Joanna Hogg wears Yohji Yamamoto on the set of Flesh + Blood in 1987
Joanna Hogg wears Yohji Yamamoto on the set of Flesh + Blood in 1987 © Ari Ashley

Derek Jarman directed The Tempest in a padded jacket and several shirts, preferring a different kind of workwear to Hogg’s tailored shoulders. “It’s clear there was no budget for heating,” Hogg observes. “Jarman’s clothing embodies an elemental kind of functionality, indicating that the film is all that matters.”
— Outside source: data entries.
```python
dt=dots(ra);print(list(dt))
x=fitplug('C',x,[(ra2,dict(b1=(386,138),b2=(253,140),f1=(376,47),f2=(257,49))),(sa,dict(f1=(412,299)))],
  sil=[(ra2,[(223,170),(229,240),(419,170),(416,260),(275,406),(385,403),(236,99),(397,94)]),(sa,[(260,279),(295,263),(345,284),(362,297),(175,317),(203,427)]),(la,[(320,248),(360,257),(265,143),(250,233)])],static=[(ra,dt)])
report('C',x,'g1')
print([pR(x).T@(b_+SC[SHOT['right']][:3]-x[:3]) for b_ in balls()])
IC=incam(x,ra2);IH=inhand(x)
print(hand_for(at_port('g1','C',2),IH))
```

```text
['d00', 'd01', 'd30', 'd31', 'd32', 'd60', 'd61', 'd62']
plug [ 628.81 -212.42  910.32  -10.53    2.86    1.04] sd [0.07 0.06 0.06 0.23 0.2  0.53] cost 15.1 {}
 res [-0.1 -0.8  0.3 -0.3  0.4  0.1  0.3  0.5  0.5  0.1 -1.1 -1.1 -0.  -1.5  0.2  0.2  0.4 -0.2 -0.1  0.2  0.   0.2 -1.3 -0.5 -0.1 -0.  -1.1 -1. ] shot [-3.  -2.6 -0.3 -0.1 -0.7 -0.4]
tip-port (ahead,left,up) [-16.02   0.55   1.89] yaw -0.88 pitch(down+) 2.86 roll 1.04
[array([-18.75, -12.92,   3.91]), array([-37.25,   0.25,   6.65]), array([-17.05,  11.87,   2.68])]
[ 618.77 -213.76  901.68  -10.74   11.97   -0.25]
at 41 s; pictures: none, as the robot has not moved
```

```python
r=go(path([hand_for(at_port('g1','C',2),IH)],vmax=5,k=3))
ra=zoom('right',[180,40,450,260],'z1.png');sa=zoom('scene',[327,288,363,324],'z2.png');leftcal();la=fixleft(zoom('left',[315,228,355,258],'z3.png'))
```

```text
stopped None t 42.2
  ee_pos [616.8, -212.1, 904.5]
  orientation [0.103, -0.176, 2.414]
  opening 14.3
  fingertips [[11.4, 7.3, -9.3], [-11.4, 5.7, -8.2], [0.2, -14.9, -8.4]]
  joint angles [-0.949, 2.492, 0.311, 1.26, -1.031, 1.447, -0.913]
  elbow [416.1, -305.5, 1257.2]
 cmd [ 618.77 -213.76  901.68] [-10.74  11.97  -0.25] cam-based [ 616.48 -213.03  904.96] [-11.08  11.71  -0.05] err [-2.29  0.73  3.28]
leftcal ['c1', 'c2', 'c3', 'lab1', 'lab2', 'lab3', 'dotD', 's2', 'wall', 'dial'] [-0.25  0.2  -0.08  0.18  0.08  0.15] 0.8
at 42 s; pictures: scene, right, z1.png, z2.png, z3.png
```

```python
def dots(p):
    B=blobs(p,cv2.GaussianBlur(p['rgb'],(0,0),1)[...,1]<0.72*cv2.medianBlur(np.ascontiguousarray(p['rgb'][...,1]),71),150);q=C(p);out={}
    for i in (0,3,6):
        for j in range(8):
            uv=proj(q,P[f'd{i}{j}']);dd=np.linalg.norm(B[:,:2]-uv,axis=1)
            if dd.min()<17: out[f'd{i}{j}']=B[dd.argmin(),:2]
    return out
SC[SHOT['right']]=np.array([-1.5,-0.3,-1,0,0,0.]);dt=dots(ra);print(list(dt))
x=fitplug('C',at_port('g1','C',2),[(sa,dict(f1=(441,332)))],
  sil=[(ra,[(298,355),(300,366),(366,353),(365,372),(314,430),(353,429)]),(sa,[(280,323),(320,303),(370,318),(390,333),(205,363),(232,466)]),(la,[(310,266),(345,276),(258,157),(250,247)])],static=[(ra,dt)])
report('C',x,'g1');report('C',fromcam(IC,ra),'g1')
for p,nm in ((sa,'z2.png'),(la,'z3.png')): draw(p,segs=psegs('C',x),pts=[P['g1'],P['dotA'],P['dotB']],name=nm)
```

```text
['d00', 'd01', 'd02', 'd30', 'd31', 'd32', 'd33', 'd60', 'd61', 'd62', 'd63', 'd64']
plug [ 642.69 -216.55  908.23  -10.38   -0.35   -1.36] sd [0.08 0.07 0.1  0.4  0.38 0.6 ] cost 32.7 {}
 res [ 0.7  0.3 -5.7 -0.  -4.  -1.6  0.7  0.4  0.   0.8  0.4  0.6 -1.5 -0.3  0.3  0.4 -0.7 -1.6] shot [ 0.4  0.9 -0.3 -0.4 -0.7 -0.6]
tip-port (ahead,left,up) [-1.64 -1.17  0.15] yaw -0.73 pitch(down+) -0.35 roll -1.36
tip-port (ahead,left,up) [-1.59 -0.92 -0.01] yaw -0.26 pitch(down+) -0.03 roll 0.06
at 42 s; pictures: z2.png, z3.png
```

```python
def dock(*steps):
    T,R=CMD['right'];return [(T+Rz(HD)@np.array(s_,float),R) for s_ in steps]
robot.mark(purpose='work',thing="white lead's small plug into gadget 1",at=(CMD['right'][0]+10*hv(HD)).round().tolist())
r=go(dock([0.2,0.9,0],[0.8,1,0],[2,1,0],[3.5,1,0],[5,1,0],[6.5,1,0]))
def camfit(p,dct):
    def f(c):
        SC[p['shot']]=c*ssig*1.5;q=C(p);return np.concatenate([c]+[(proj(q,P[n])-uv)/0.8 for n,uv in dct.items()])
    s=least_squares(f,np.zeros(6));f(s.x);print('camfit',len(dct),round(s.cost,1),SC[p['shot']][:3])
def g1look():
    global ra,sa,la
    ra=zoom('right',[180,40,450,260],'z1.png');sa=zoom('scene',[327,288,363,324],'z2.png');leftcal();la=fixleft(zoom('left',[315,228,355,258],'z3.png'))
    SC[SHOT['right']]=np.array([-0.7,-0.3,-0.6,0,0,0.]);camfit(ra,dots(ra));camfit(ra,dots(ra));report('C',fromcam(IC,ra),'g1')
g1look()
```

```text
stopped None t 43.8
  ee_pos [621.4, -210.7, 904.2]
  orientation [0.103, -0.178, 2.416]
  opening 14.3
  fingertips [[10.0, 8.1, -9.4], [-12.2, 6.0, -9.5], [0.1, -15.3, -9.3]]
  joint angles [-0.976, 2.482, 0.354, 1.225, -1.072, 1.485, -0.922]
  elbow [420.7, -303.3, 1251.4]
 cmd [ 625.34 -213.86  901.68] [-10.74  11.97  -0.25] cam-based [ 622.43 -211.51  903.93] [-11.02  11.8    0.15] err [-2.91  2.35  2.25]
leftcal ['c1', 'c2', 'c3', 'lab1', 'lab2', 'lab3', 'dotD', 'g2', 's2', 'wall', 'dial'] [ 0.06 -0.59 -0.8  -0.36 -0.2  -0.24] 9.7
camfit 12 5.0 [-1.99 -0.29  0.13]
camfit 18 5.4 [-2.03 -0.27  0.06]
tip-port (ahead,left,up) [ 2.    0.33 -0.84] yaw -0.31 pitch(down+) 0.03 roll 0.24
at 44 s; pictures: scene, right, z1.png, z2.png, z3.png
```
Kika, 1993, directed by Pedro Almodóvar (front)
Kika, 1993, directed by Pedro Almodóvar (front) © Alamy
Amy Heckerling (second from left) on the set of 1995’s Clueless
Amy Heckerling (second from left) on the set of 1995’s Clueless © Alamy

Paul Thomas Anderson played up to his cool-boy reputation by wearing a bucket hat and sliders on the red carpet in 1998. Pedro Almodóvar dressed in Prada sweaters and shirts while making Parallel Mothers, which was set in fashionable Madrid. He “uses clothes almost like mood enhancers for his film,” writes Rachel Tashjian in another essay. Similarly immersing himself into the cinematic world, John Ford wore a cowboy hat and an embellished serape that was believed to have been given to him by the Navajo community that hosted the film shoot, on set for his 1956 western The Searchers.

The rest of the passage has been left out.